Brooklyn in Exile at Treefort, Idaho’s Very Own SXSW-in-Waiting
The city that birthed indie titans Built to Spill has a dense collection of rock clubs to choose from for a metropolis of just over 200,000 souls, fertile ground for founders Lori Shandro and Eric Gilbert, a member of the Idaho math-rock outfit Finn Riggins, to hold a sizable music confab. Treefort has grown since its 2011 inception into a sprawling event, the largest of its kind in the Pacific Northwest, that plays host to over four hundred bands in venues that range from old Shriners halls and punk clubs to converted burrito joints and motel parking lots. Treefort manages to totally saturate this small city when it blows into town. Its rustic, summer camp-themed iconography was pretty much everywhere you looked.
Although Canadian singer-songwriter Mac DeMarco and North Carolina crooner Angel Olsen are less well-known than those receiving top billing at previous editions, the depth of festival’s programming was on display in a more profound way than ever before. Treefort isn’t just a musical endeavor. It also encompasses a host of satellite “forts,” from its outdoor beer festival Alefort to its parallel comedy and film festivals, Comedyfort and Filmfort. Yogafort invites hungover attendees to find their center again in rigorous morning group sessions while StrengthFort provides a forum and competition for some of the region’s most physically powerful individuals. Storyfort hosts readings, spoken word performances and panels on self-publishing.
Above and below: Psychic Twin, by Jessica Ferguson/courtesy Treefort.

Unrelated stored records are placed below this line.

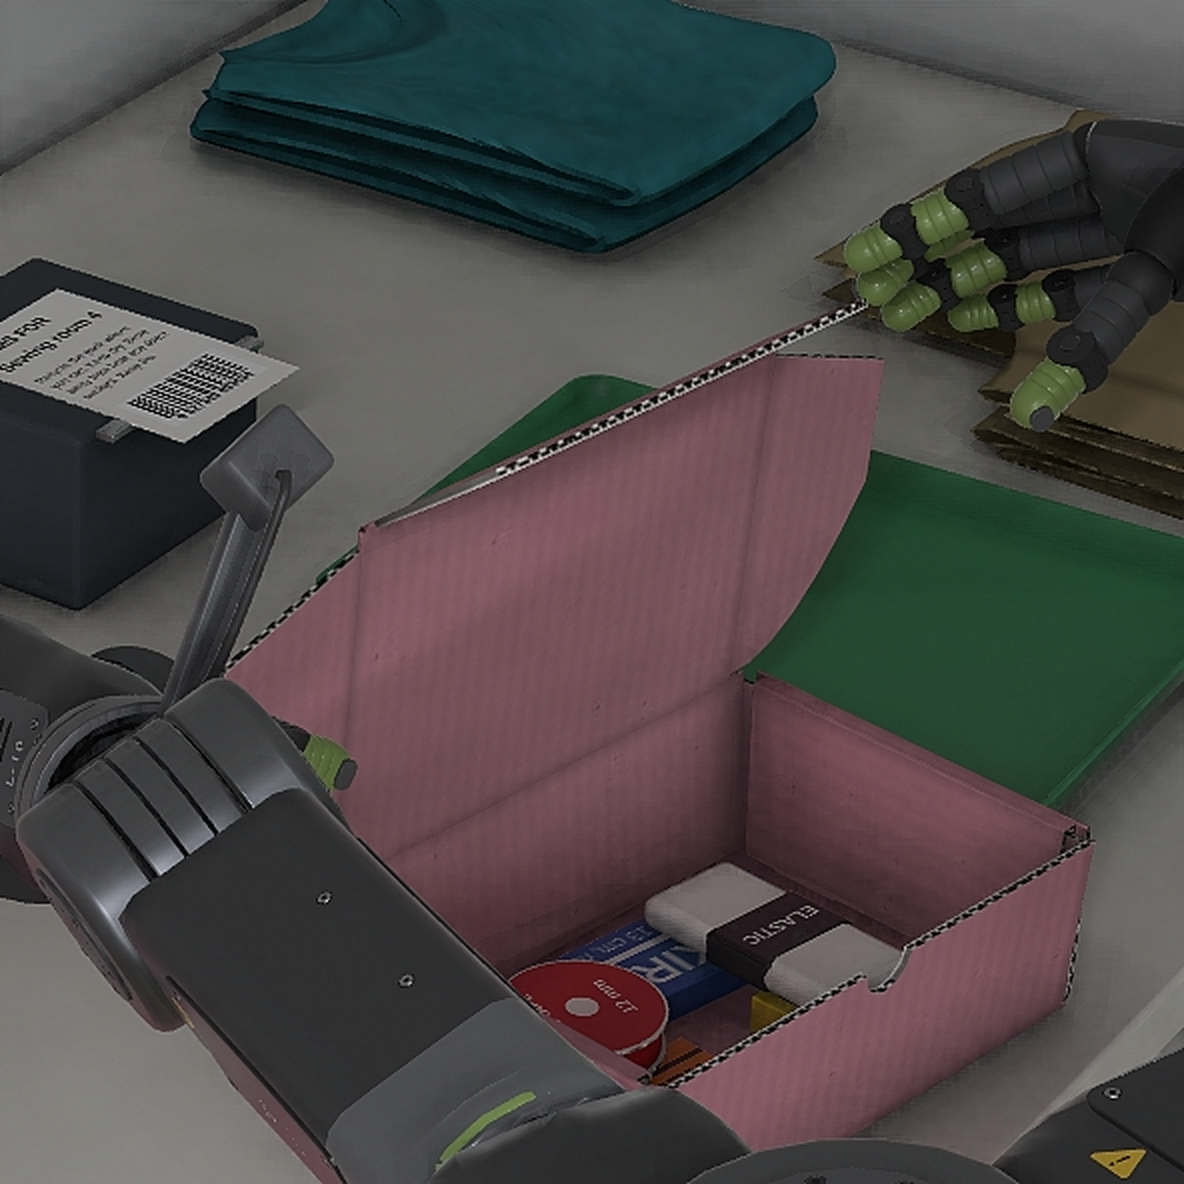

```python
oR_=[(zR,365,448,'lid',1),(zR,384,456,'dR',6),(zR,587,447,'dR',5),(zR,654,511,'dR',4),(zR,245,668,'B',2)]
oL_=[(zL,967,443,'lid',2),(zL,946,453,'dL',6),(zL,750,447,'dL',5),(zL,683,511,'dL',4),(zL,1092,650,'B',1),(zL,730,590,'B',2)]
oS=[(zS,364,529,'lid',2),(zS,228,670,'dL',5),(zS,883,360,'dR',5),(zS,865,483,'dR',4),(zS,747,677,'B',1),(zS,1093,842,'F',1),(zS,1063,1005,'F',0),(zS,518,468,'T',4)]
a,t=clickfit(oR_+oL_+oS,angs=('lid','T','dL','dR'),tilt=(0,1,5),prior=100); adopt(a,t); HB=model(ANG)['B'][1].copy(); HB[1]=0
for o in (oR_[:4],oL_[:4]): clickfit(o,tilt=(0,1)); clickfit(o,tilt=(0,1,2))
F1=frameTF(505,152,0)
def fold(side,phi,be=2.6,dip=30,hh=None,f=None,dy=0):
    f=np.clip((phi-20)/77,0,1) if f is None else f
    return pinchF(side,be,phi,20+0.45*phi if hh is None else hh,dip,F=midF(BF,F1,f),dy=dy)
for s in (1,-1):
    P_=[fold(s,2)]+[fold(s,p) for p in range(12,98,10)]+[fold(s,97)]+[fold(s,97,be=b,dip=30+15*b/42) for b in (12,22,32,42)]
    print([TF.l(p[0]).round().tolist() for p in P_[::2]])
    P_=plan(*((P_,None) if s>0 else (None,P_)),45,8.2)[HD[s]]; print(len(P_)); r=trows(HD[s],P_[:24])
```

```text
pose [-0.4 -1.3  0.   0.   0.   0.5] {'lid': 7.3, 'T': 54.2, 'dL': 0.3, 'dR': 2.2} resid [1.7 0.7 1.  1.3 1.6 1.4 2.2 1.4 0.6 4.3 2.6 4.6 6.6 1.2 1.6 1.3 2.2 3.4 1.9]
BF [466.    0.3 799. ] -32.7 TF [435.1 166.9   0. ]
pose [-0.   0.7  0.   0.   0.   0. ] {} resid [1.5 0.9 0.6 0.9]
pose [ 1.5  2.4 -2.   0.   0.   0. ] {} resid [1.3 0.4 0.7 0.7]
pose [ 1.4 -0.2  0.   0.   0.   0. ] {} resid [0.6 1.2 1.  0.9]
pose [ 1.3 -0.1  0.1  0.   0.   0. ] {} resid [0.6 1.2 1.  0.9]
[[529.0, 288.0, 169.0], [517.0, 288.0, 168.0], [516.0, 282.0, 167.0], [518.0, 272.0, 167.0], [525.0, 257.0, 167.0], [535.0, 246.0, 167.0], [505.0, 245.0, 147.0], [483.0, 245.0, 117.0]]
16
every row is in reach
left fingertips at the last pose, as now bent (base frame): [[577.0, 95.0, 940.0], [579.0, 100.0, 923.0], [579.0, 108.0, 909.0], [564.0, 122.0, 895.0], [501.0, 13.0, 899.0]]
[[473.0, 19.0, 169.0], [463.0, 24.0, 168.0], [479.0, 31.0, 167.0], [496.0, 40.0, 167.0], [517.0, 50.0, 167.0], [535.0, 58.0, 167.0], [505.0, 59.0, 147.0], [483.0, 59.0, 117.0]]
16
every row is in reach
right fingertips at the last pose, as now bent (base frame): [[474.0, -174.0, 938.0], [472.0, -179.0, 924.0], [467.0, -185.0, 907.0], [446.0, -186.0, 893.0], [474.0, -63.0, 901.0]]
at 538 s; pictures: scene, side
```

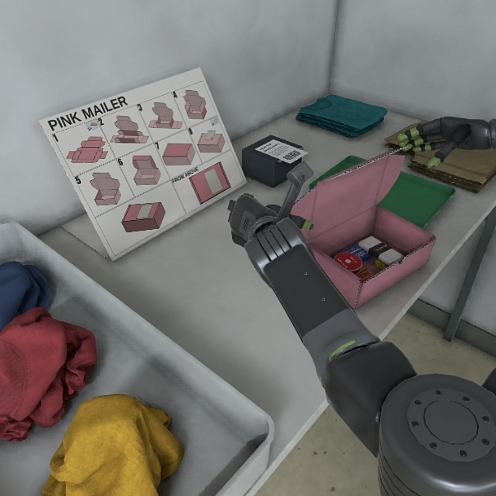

From Denver-based hip-hop act Wheelchair Sports Camp, which features the queer, disabled, 3’ 6” and irrepressibly fierce MC Kalyn Heffernan, to London-based rapper/playwright/spoken word artist Kate Tempest, who graced the main stage on the festival’s final afternoon for one of her typically fascinating, hybrid-filled sets, powerful and unusual female vocalists were hard to avoid, even in spaces that normally aren’t particularly hospitable to women. In the El Korah Shrine, where white men have for over a hundred years donned fezzes and pretended that their brotherhood has something to do with Egypt (to the bafflement and mild horror of an Egyptian-American friend who joined her filmmaker boyfriend for the trip), Brooklyn synthpop duo Psychic Twin unleashed an appropriately airy, glam-tinged set on the final night. Most memorably however, Saturday evening the Pollo Rey, a soon-to-close downtown Mexican restaurant, was converted into a club for a set by Shana Falana, expert ex-Brooklynite shoegazers who have ventured up to Kingston, NY to escape the exorbitant rents and concrete inertia. Their set, comprised mostly of songs from their aptly titled fall 2016 album Here Comes the Wave, was the least attended I went to all week, and the most memorable.